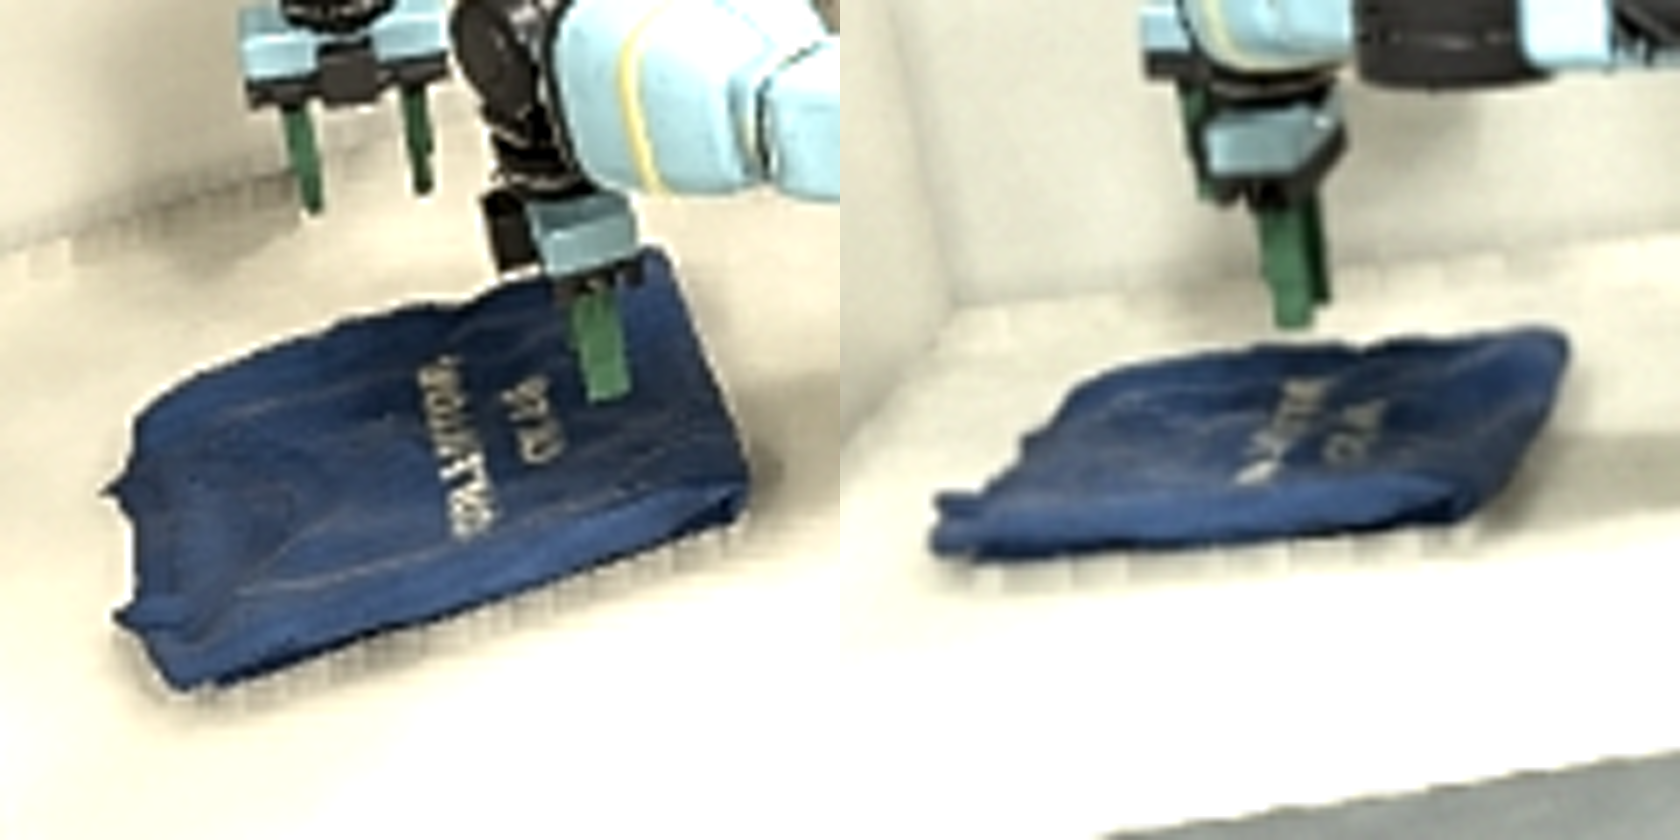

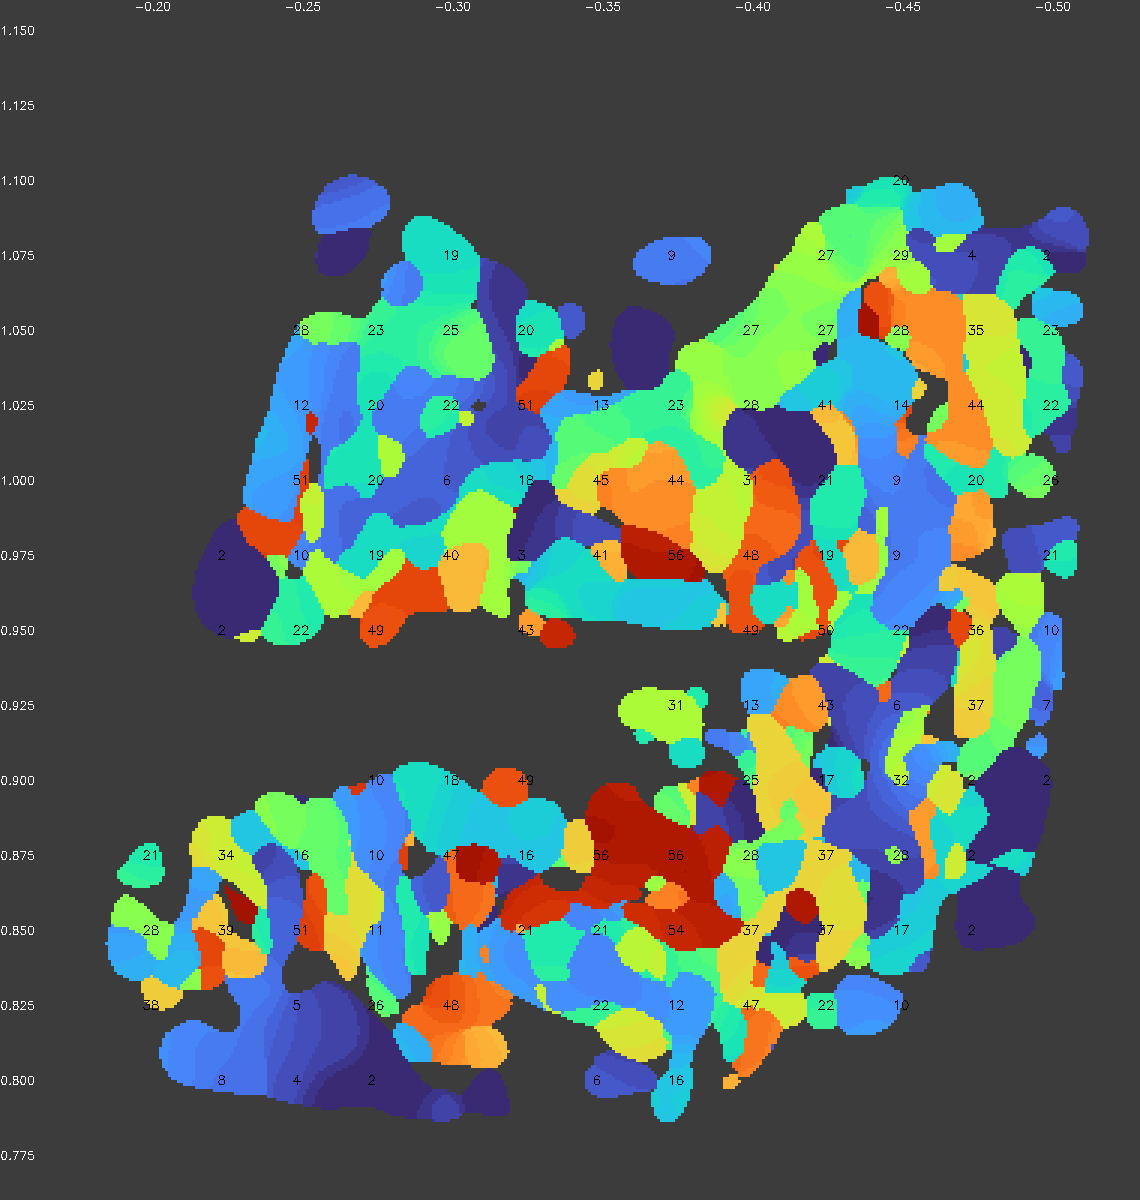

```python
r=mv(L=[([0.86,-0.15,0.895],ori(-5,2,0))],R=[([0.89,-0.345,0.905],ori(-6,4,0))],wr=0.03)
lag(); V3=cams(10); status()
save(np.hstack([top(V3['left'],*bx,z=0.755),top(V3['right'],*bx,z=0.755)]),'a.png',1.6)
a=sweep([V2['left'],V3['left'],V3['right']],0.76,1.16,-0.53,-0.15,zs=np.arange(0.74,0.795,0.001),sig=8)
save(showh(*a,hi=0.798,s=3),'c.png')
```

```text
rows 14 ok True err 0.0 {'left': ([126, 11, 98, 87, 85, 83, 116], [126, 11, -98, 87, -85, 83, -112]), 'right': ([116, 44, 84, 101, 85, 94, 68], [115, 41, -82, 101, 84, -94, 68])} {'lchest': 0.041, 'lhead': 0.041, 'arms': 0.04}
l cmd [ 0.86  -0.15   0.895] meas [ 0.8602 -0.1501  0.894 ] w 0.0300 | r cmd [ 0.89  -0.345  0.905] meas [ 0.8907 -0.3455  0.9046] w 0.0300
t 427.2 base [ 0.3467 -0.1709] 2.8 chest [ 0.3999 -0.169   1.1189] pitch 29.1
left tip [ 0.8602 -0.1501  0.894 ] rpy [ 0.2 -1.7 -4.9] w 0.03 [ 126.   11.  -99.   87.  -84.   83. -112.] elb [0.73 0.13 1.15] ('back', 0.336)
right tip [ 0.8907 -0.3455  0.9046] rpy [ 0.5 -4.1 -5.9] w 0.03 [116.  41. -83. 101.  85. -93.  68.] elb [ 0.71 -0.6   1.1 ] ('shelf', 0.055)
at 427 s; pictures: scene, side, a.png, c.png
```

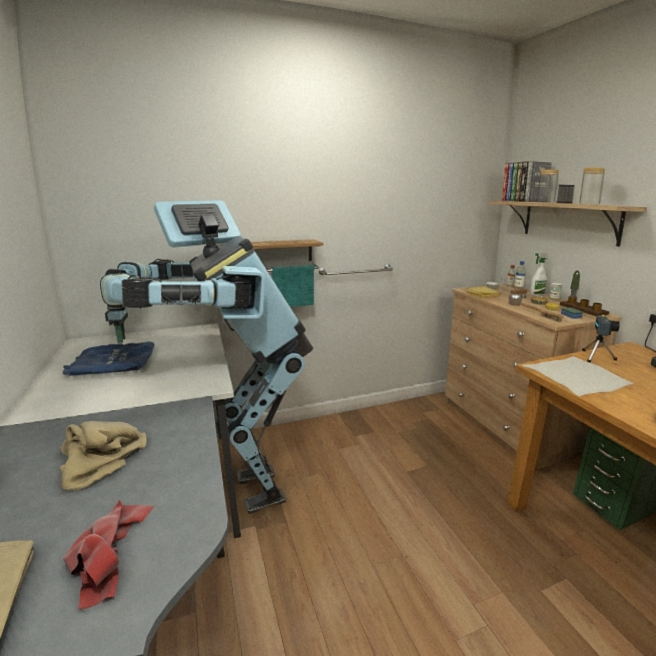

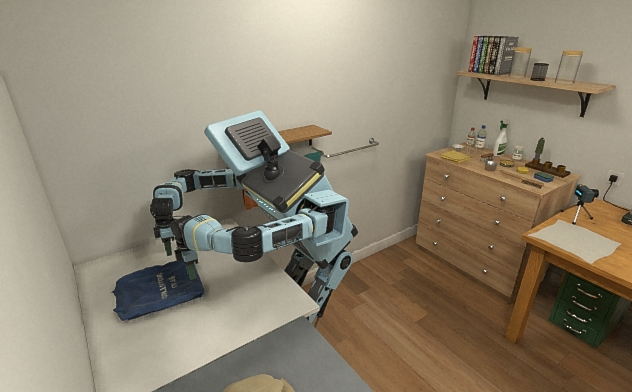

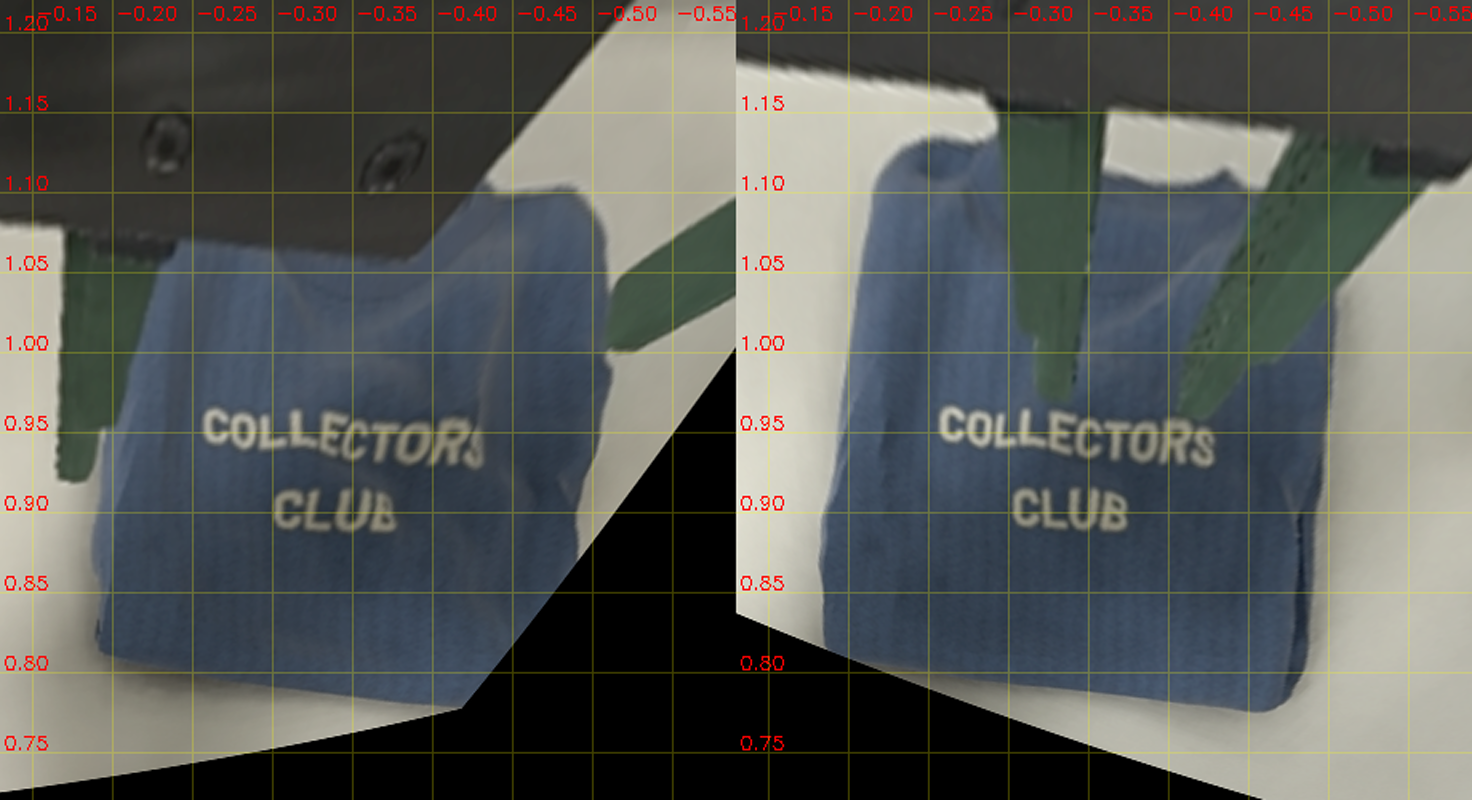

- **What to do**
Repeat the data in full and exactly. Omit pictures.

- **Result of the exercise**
```python
r=mv(L=[([0.86,-0.15,0.895],ori(-5,2,0))],R=[([0.89,-0.345,0.905],ori(-6,4,0))],wr=0.03)
lag(); V3=cams(10); status()
save(np.hstack([top(V3['left'],*bx,z=0.755),top(V3['right'],*bx,z=0.755)]),'a.png',1.6)
a=sweep([V2['left'],V3['left'],V3['right']],0.76,1.16,-0.53,-0.15,zs=np.arange(0.74,0.795,0.001),sig=8)
save(showh(*a,hi=0.798,s=3),'c.png')
```

```text
rows 14 ok True err 0.0 {'left': ([126, 11, 98, 87, 85, 83, 116], [126, 11, -98, 87, -85, 83, -112]), 'right': ([116, 44, 84, 101, 85, 94, 68], [115, 41, -82, 101, 84, -94, 68])} {'lchest': 0.041, 'lhead': 0.041, 'arms': 0.04}
l cmd [ 0.86  -0.15   0.895] meas [ 0.8602 -0.1501  0.894 ] w 0.0300 | r cmd [ 0.89  -0.345  0.905] meas [ 0.8907 -0.3455  0.9046] w 0.0300
t 427.2 base [ 0.3467 -0.1709] 2.8 chest [ 0.3999 -0.169   1.1189] pitch 29.1
left tip [ 0.8602 -0.1501  0.894 ] rpy [ 0.2 -1.7 -4.9] w 0.03 [ 126.   11.  -99.   87.  -84.   83. -112.] elb [0.73 0.13 1.15] ('back', 0.336)
right tip [ 0.8907 -0.3455  0.9046] rpy [ 0.5 -4.1 -5.9] w 0.03 [116.  41. -83. 101.  85. -93.  68.] elb [ 0.71 -0.6   1.1 ] ('shelf', 0.055)
at 427 s; pictures: scene, side, a.png, c.png
```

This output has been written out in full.